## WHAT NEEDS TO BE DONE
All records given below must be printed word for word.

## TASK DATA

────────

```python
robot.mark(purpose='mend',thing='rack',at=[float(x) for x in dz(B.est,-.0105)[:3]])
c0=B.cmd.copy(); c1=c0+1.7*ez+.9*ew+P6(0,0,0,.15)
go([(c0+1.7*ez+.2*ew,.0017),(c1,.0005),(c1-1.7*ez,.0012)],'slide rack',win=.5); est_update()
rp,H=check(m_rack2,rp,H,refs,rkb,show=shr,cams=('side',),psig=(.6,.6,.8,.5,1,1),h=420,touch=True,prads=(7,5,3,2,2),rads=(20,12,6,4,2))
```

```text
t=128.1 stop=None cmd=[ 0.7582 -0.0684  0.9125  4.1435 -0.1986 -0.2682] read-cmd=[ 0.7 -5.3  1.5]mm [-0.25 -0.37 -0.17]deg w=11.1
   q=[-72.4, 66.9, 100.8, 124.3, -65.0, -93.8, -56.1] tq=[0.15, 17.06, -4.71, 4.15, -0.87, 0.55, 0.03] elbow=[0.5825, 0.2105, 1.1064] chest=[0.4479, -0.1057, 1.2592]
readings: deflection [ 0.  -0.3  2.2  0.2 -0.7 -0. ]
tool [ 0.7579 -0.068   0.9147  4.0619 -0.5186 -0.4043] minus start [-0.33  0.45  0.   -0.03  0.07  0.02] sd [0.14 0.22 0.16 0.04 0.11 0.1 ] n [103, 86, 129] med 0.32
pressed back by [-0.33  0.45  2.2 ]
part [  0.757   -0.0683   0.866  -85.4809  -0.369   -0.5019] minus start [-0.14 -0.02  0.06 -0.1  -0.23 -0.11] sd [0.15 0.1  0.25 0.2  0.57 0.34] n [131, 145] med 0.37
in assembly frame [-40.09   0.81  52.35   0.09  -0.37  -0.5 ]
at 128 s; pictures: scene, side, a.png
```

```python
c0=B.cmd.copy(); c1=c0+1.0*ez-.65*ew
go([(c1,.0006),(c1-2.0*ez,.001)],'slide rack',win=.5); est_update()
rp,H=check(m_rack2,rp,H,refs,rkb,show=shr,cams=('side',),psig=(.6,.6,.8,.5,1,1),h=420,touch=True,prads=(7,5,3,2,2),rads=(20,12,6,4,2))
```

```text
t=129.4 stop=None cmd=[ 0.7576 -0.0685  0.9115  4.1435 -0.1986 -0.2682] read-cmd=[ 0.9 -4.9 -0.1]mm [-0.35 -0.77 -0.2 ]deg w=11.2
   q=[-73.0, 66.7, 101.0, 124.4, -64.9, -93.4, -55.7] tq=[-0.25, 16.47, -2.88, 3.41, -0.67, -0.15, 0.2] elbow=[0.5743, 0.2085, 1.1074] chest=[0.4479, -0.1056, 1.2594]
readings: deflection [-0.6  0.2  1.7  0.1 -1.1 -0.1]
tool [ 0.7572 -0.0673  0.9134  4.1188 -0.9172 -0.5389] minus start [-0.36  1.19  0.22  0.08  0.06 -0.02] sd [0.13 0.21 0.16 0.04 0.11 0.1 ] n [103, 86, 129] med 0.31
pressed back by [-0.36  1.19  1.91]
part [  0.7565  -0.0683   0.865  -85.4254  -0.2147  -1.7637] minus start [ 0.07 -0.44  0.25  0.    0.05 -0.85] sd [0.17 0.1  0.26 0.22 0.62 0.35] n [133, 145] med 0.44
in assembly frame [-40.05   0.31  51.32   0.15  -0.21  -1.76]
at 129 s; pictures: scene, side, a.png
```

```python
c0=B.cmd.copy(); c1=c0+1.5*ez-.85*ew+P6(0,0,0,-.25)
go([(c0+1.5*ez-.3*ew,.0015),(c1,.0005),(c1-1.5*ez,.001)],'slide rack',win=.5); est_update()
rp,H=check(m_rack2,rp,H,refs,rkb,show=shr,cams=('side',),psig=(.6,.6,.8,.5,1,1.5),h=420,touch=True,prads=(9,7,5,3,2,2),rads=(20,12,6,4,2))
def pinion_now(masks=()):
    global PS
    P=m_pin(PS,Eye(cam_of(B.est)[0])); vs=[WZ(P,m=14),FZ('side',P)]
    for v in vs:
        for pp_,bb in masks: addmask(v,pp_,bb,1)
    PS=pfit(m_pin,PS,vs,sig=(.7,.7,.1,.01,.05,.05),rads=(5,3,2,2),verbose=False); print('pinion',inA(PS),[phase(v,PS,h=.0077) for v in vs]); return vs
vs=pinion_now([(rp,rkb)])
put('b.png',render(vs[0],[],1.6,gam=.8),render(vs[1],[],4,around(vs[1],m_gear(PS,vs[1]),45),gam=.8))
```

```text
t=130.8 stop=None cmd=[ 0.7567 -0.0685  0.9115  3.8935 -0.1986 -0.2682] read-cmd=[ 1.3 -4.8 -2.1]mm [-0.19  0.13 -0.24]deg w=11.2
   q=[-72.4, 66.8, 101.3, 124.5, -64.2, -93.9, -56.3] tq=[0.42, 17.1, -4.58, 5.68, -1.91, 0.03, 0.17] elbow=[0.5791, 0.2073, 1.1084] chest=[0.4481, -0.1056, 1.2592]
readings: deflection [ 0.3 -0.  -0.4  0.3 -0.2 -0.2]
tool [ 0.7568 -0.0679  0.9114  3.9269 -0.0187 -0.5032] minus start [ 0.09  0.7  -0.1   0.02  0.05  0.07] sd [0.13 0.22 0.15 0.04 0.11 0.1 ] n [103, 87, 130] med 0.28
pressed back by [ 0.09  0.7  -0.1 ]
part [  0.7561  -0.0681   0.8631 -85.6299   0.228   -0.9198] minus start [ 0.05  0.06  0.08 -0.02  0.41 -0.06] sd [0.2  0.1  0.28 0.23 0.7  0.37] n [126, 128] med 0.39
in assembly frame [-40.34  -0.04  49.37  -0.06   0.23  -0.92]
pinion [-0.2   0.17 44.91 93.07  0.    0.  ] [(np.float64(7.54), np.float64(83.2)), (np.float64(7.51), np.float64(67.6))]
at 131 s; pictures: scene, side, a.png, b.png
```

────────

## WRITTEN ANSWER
```python
robot.mark(purpose='mend',thing='rack',at=[float(x) for x in dz(B.est,-.0105)[:3]])
c0=B.cmd.copy(); c1=c0+1.7*ez+.9*ew+P6(0,0,0,.15)
go([(c0+1.7*ez+.2*ew,.0017),(c1,.0005),(c1-1.7*ez,.0012)],'slide rack',win=.5); est_update()
rp,H=check(m_rack2,rp,H,refs,rkb,show=shr,cams=('side',),psig=(.6,.6,.8,.5,1,1),h=420,touch=True,prads=(7,5,3,2,2),rads=(20,12,6,4,2))
```

```text
t=128.1 stop=None cmd=[ 0.7582 -0.0684  0.9125  4.1435 -0.1986 -0.2682] read-cmd=[ 0.7 -5.3  1.5]mm [-0.25 -0.37 -0.17]deg w=11.1
   q=[-72.4, 66.9, 100.8, 124.3, -65.0, -93.8, -56.1] tq=[0.15, 17.06, -4.71, 4.15, -0.87, 0.55, 0.03] elbow=[0.5825, 0.2105, 1.1064] chest=[0.4479, -0.1057, 1.2592]
readings: deflection [ 0.  -0.3  2.2  0.2 -0.7 -0. ]
tool [ 0.7579 -0.068   0.9147  4.0619 -0.5186 -0.4043] minus start [-0.33  0.45  0.   -0.03  0.07  0.02] sd [0.14 0.22 0.16 0.04 0.11 0.1 ] n [103, 86, 129] med 0.32
pressed back by [-0.33  0.45  2.2 ]
part [  0.757   -0.0683   0.866  -85.4809  -0.369   -0.5019] minus start [-0.14 -0.02  0.06 -0.1  -0.23 -0.11] sd [0.15 0.1  0.25 0.2  0.57 0.34] n [131, 145] med 0.37
in assembly frame [-40.09   0.81  52.35   0.09  -0.37  -0.5 ]
at 128 s; pictures: scene, side, a.png
```

```python
c0=B.cmd.copy(); c1=c0+1.0*ez-.65*ew
go([(c1,.0006),(c1-2.0*ez,.001)],'slide rack',win=.5); est_update()
rp,H=check(m_rack2,rp,H,refs,rkb,show=shr,cams=('side',),psig=(.6,.6,.8,.5,1,1),h=420,touch=True,prads=(7,5,3,2,2),rads=(20,12,6,4,2))
```

```text
t=129.4 stop=None cmd=[ 0.7576 -0.0685  0.9115  4.1435 -0.1986 -0.2682] read-cmd=[ 0.9 -4.9 -0.1]mm [-0.35 -0.77 -0.2 ]deg w=11.2
   q=[-73.0, 66.7, 101.0, 124.4, -64.9, -93.4, -55.7] tq=[-0.25, 16.47, -2.88, 3.41, -0.67, -0.15, 0.2] elbow=[0.5743, 0.2085, 1.1074] chest=[0.4479, -0.1056, 1.2594]
readings: deflection [-0.6  0.2  1.7  0.1 -1.1 -0.1]
tool [ 0.7572 -0.0673  0.9134  4.1188 -0.9172 -0.5389] minus start [-0.36  1.19  0.22  0.08  0.06 -0.02] sd [0.13 0.21 0.16 0.04 0.11 0.1 ] n [103, 86, 129] med 0.31
pressed back by [-0.36  1.19  1.91]
part [  0.7565  -0.0683   0.865  -85.4254  -0.2147  -1.7637] minus start [ 0.07 -0.44  0.25  0.    0.05 -0.85] sd [0.17 0.1  0.26 0.22 0.62 0.35] n [133, 145] med 0.44
in assembly frame [-40.05   0.31  51.32   0.15  -0.21  -1.76]
at 129 s; pictures: scene, side, a.png
```

```python
c0=B.cmd.copy(); c1=c0+1.5*ez-.85*ew+P6(0,0,0,-.25)
go([(c0+1.5*ez-.3*ew,.0015),(c1,.0005),(c1-1.5*ez,.001)],'slide rack',win=.5); est_update()
rp,H=check(m_rack2,rp,H,refs,rkb,show=shr,cams=('side',),psig=(.6,.6,.8,.5,1,1.5),h=420,touch=True,prads=(9,7,5,3,2,2),rads=(20,12,6,4,2))
def pinion_now(masks=()):
    global PS
    P=m_pin(PS,Eye(cam_of(B.est)[0])); vs=[WZ(P,m=14),FZ('side',P)]
    for v in vs:
        for pp_,bb in masks: addmask(v,pp_,bb,1)
    PS=pfit(m_pin,PS,vs,sig=(.7,.7,.1,.01,.05,.05),rads=(5,3,2,2),verbose=False); print('pinion',inA(PS),[phase(v,PS,h=.0077) for v in vs]); return vs
vs=pinion_now([(rp,rkb)])
put('b.png',render(vs[0],[],1.6,gam=.8),render(vs[1],[],4,around(vs[1],m_gear(PS,vs[1]),45),gam=.8))
```

```text
t=130.8 stop=None cmd=[ 0.7567 -0.0685  0.9115  3.8935 -0.1986 -0.2682] read-cmd=[ 1.3 -4.8 -2.1]mm [-0.19  0.13 -0.24]deg w=11.2
   q=[-72.4, 66.8, 101.3, 124.5, -64.2, -93.9, -56.3] tq=[0.42, 17.1, -4.58, 5.68, -1.91, 0.03, 0.17] elbow=[0.5791, 0.2073, 1.1084] chest=[0.4481, -0.1056, 1.2592]
readings: deflection [ 0.3 -0.  -0.4  0.3 -0.2 -0.2]
tool [ 0.7568 -0.0679  0.9114  3.9269 -0.0187 -0.5032] minus start [ 0.09  0.7  -0.1   0.02  0.05  0.07] sd [0.13 0.22 0.15 0.04 0.11 0.1 ] n [103, 87, 130] med 0.28
pressed back by [ 0.09  0.7  -0.1 ]
part [  0.7561  -0.0681   0.8631 -85.6299   0.228   -0.9198] minus start [ 0.05  0.06  0.08 -0.02  0.41 -0.06] sd [0.2  0.1  0.28 0.23 0.7  0.37] n [126, 128] med 0.39
in assembly frame [-40.34  -0.04  49.37  -0.06   0.23  -0.92]
pinion [-0.2   0.17 44.91 93.07  0.    0.  ] [(np.float64(7.54), np.float64(83.2)), (np.float64(7.51), np.float64(67.6))]
at 131 s; pictures: scene, side, a.png, b.png
```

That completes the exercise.